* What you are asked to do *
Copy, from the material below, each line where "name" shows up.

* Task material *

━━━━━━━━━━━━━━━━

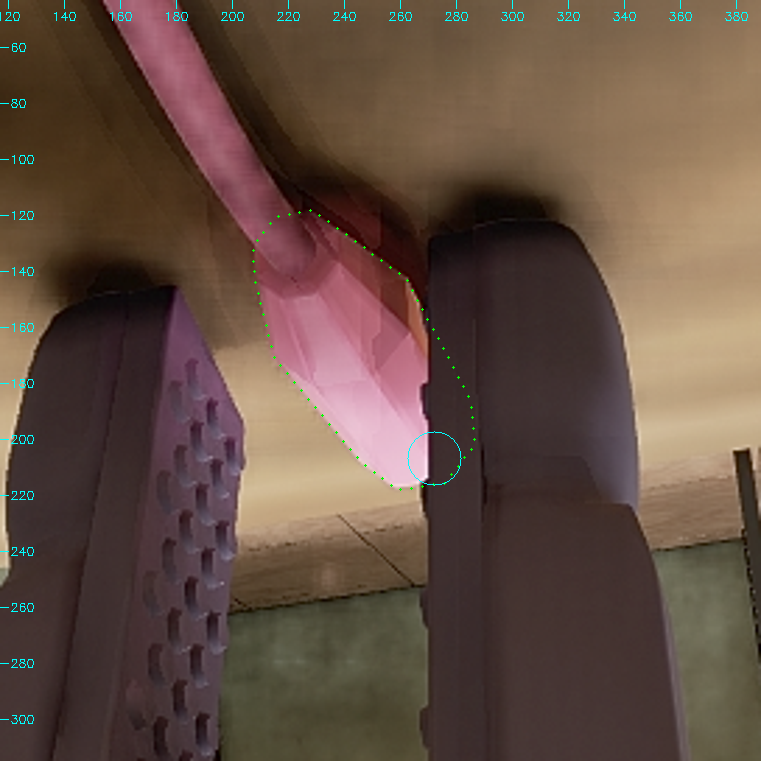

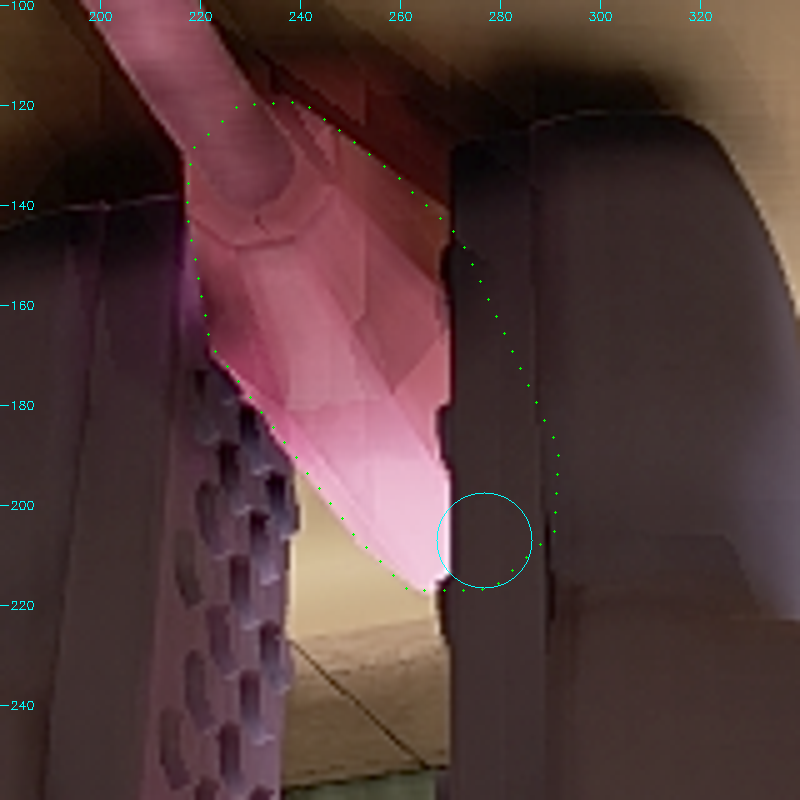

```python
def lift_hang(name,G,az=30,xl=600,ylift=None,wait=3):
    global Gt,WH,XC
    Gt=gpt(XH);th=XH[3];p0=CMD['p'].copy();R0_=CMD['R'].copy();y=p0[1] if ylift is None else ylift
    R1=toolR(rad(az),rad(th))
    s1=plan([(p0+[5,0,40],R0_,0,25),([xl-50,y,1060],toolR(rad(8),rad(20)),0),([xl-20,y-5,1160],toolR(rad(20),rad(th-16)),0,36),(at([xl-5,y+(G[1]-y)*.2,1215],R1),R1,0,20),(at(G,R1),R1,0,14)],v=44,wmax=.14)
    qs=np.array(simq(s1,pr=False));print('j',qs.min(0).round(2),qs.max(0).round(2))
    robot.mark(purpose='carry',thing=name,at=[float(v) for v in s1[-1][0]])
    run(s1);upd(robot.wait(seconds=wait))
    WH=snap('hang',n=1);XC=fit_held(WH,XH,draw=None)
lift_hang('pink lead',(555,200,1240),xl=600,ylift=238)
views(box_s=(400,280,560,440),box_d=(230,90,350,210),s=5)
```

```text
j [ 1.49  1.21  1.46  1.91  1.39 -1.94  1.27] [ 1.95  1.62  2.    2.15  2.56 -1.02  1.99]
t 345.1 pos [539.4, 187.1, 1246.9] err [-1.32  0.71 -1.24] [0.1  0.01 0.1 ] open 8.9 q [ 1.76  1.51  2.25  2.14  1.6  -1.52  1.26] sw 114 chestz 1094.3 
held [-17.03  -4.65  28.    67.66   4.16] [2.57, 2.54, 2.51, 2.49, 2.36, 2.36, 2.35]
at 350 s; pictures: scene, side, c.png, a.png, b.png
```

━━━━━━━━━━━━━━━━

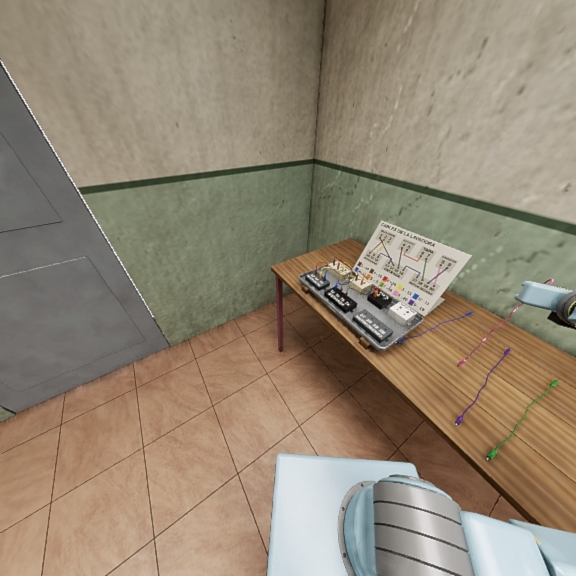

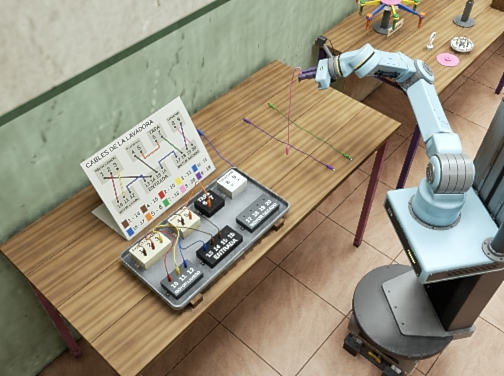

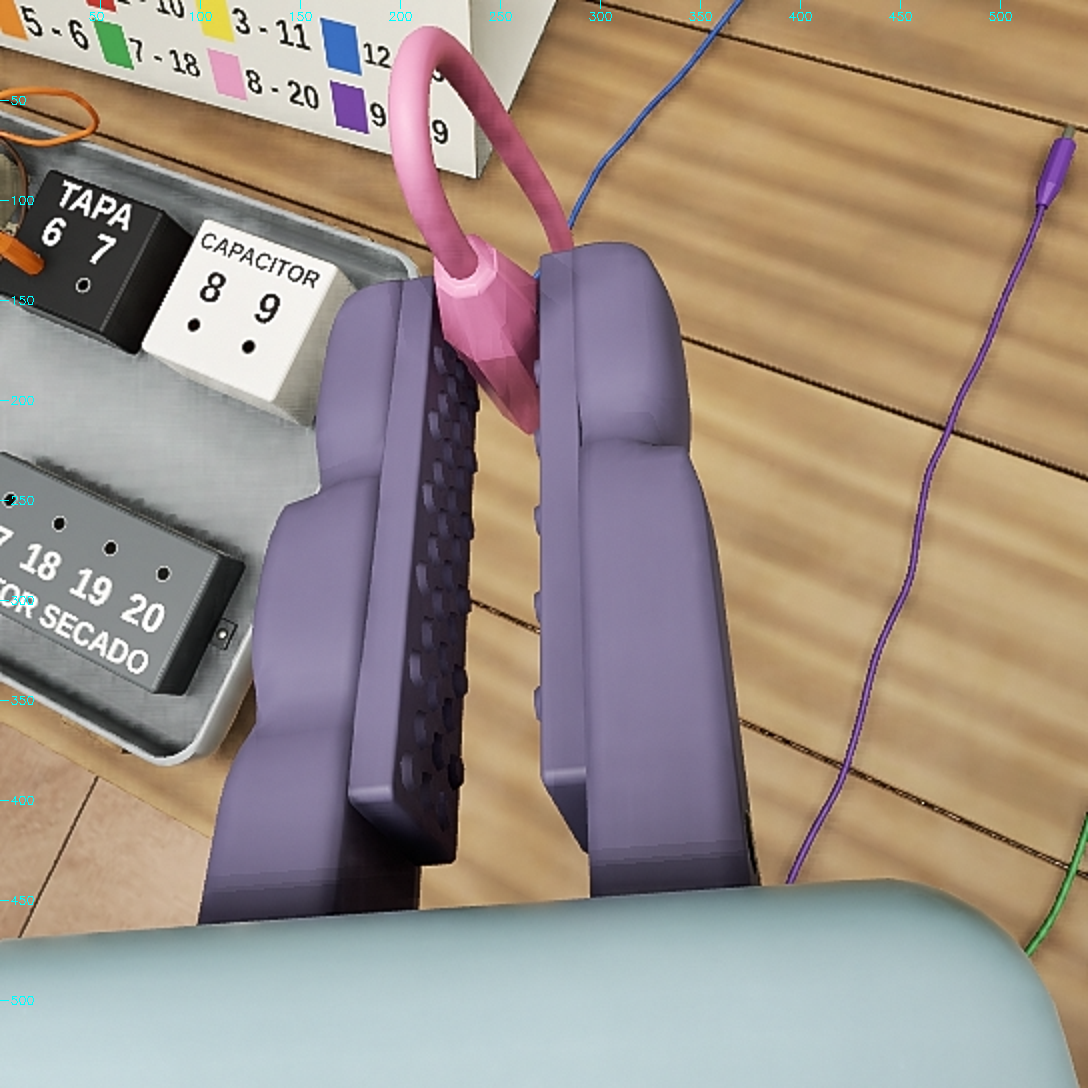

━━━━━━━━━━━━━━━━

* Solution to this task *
def lift_hang(name,G,az=30,xl=600,ylift=None,wait=3):
    robot.mark(purpose='carry',thing=name,at=[float(v) for v in s1[-1][0]])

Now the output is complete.